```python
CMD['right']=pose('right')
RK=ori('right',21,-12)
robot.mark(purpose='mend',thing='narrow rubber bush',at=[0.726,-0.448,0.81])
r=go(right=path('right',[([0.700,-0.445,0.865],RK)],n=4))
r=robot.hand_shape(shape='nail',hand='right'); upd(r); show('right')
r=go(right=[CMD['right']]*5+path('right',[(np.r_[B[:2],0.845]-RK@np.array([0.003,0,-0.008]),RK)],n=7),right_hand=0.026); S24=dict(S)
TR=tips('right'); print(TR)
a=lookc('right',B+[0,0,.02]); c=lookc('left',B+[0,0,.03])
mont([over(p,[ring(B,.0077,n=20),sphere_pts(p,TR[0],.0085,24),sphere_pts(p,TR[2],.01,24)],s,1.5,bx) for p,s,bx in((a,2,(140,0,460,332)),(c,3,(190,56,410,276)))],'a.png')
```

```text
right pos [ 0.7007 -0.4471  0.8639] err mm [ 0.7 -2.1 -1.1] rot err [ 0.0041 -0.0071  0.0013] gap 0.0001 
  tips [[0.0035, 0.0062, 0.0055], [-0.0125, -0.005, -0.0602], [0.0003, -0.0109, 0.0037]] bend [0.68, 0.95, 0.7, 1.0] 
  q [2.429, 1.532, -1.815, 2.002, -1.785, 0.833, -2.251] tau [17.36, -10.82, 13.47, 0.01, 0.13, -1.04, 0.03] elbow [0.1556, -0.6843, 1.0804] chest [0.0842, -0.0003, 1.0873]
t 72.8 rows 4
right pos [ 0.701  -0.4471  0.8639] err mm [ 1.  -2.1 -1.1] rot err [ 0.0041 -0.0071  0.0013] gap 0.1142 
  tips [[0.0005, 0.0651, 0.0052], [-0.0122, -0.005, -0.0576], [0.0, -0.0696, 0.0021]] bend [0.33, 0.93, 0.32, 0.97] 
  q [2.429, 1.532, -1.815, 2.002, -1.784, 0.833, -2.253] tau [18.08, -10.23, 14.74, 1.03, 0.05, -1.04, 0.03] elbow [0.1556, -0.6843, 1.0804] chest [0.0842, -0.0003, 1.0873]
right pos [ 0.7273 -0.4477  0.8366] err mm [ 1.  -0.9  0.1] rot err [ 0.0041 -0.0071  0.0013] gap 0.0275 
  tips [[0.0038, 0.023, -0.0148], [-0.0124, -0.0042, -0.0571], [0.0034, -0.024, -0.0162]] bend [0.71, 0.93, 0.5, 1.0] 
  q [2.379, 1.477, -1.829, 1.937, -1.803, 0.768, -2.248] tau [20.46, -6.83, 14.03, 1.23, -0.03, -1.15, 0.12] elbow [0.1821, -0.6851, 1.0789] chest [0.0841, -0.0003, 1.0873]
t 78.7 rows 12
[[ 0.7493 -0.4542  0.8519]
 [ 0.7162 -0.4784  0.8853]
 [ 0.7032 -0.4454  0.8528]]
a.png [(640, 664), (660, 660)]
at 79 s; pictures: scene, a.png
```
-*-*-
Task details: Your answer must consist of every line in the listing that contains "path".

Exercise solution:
r=go(right=path('right',[([0.700,-0.445,0.865],RK)],n=4))
r=go(right=[CMD['right']]*5+path('right',[(np.r_[B[:2],0.845]-RK@np.array([0.003,0,-0.008]),RK)],n=7),right_hand=0.026); S24=dict(S)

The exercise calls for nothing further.